Conséquences des différences allèliques au niveau protéique
Conséquences des différences allèliques au niveau protéique
Après traduction des séquences nucléiques et conservation en mémoire des séquences protéiques, les élèves doivent les comparer et dresser un tableau des résultats.
HLA A0201 | 0 | |||
HLA A0200 | 3 | 0 | ||
HLA A0211 | 2 | 5 | 0 | |
HLA A0212 | 1 | 4 | 3 | 0 |
HLA A0201 | HLA A0210 | HLA A0211 | HLA A0212 |
HLA A2401 | 0 | ||
HLA A2402 | 4 | 0 | |
HLA A2403 | 6 | 2 | 0 |
HLA A2401 | HLA A2402 | HLA A2403 |
HLA A0101 | 0 | |||
HLA A0201 | 33 | 0 | ||
HLA A1101 | 11 | 27 | 0 | |
HLA A2401 | 33 | 30 | 33 | 0 |
HLA A0101 | HLA A0201 | HLA A1101 | HLA A2401 |
Matrices des différences entre polypeptides codés par divers allèles de HLA
La comparaison du nombre de différences au niveau nucléique et au niveau protéique conduit à la notion de mutation silencieuse en rapport avec la redondance du code génétique. Une estimation de la fréquence des mutations silencieuses peut être faite.

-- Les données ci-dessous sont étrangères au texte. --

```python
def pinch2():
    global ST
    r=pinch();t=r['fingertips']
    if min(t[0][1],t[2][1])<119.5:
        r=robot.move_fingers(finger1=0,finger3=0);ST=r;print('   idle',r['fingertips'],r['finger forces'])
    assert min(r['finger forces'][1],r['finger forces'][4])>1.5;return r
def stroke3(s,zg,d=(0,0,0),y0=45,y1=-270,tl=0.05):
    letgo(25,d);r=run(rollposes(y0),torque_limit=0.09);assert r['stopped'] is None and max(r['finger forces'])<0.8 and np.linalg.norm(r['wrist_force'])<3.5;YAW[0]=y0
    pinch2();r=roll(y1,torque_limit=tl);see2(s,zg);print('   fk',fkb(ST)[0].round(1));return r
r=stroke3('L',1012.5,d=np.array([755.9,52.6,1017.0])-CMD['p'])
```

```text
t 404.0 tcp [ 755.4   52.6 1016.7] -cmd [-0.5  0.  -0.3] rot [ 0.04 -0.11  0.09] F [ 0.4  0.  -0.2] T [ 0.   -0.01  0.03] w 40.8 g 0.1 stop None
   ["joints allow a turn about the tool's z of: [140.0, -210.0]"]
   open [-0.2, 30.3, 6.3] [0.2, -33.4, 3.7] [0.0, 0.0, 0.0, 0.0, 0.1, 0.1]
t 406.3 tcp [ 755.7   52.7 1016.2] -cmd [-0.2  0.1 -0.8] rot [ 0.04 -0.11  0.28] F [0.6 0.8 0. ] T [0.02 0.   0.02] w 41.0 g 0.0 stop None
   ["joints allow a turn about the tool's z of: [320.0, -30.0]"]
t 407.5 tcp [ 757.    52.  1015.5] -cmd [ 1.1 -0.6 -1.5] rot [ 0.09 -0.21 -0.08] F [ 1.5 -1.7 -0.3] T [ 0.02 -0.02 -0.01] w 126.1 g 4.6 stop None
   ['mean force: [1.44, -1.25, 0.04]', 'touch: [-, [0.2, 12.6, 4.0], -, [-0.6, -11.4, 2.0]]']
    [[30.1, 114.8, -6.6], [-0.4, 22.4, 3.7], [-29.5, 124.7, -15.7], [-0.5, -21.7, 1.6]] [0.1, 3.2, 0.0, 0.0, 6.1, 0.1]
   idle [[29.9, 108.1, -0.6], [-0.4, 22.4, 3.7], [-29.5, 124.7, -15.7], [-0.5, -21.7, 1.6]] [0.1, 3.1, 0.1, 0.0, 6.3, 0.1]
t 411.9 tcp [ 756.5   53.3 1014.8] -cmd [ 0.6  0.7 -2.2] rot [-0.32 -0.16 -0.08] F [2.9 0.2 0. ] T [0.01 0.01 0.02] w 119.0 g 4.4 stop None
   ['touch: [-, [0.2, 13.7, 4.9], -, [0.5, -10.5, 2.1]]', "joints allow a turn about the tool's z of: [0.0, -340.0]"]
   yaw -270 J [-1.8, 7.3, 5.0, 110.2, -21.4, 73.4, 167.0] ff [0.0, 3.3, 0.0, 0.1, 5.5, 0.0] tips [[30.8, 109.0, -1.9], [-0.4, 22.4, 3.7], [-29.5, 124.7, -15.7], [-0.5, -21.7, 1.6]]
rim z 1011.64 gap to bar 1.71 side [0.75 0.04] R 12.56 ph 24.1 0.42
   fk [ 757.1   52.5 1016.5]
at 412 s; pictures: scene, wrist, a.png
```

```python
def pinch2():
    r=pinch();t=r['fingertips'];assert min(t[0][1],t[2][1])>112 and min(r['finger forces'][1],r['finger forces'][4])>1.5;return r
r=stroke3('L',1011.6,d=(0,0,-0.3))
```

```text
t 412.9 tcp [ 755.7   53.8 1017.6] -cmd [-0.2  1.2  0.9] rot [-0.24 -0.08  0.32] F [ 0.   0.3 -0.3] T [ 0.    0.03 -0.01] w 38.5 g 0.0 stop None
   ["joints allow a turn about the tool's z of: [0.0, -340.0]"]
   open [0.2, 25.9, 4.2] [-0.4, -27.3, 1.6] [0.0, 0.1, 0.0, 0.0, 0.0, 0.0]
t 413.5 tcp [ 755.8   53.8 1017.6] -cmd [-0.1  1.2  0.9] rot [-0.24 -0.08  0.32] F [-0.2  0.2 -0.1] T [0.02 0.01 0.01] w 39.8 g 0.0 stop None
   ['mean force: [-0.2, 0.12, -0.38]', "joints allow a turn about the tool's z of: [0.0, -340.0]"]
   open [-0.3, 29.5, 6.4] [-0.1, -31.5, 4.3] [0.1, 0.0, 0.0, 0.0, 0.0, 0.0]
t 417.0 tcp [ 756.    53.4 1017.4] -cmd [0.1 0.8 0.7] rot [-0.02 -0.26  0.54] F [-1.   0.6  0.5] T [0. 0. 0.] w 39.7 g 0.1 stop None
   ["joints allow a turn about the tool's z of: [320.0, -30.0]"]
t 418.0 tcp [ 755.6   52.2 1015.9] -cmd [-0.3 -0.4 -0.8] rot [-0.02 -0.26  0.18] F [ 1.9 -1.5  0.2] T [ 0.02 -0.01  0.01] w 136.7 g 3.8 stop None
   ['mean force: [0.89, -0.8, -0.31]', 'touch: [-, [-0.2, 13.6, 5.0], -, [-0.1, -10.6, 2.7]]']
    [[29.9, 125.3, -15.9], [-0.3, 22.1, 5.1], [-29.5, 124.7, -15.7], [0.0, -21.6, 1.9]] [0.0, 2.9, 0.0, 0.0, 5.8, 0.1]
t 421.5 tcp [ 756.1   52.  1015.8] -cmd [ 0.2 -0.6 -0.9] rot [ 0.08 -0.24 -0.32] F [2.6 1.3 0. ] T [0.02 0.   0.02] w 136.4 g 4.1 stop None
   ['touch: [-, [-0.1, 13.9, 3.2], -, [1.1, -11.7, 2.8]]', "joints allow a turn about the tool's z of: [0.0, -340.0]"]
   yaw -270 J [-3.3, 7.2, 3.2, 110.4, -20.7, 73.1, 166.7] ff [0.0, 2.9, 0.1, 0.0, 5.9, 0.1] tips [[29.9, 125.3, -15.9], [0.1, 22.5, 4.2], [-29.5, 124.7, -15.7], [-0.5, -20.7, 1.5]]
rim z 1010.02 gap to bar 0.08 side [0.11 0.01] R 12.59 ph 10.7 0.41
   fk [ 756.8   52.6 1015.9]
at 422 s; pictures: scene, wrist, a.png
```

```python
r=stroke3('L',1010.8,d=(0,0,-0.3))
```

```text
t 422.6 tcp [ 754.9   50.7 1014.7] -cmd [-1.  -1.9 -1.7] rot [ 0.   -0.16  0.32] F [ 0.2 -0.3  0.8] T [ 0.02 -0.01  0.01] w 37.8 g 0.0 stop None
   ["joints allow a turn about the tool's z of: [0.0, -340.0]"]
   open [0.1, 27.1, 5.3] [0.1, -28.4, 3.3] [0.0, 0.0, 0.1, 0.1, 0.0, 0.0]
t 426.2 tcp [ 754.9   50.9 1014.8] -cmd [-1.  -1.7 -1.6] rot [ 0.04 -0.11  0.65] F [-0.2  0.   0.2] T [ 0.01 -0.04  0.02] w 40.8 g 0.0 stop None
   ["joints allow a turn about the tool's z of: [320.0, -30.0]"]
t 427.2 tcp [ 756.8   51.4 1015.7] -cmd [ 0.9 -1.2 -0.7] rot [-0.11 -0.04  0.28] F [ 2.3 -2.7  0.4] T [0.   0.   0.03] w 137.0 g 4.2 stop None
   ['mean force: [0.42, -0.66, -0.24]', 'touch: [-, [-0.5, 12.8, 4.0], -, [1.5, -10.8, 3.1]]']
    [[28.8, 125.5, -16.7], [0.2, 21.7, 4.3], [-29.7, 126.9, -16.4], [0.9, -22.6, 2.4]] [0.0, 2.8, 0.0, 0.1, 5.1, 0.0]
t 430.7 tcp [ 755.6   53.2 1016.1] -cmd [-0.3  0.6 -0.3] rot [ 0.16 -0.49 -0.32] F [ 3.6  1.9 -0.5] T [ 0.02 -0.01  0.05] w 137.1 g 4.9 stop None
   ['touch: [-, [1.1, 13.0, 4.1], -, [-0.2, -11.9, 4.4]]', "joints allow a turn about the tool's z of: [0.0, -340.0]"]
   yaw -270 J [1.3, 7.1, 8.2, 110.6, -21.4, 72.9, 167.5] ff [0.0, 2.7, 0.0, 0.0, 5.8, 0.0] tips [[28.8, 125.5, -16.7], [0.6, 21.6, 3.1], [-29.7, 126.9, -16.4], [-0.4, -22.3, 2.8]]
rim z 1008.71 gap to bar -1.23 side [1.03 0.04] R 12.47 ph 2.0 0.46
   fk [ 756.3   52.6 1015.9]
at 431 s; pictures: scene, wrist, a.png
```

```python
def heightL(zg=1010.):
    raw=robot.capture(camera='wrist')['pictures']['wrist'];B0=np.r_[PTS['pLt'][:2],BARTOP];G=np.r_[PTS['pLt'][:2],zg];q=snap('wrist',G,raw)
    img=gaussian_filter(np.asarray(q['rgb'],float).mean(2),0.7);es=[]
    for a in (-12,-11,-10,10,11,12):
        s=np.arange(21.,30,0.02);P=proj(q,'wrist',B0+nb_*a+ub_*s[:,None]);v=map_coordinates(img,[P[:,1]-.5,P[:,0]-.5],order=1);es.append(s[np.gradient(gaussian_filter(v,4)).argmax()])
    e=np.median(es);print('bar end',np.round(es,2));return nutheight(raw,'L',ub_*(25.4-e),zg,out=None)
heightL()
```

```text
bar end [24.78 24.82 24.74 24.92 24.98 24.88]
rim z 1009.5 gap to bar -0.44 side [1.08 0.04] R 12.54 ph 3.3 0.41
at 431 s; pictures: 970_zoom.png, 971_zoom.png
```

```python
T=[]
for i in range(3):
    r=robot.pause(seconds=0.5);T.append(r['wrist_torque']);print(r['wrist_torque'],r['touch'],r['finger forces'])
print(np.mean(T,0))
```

Là aussi, une analyse plus fine des différences entre les séquences peptidiques correspondant aux divers allèles de la banque de séquences fournie peut être réalisée. Il est intéressant, notamment, de localiser les régions de l'antigène HLA où la variabilité allélique est la plus importante (domaines alpha1 et alpha2) en liaison avec la fonction biologique de présentation du peptide (réaliser différents Alignements multiples avec discontinuité).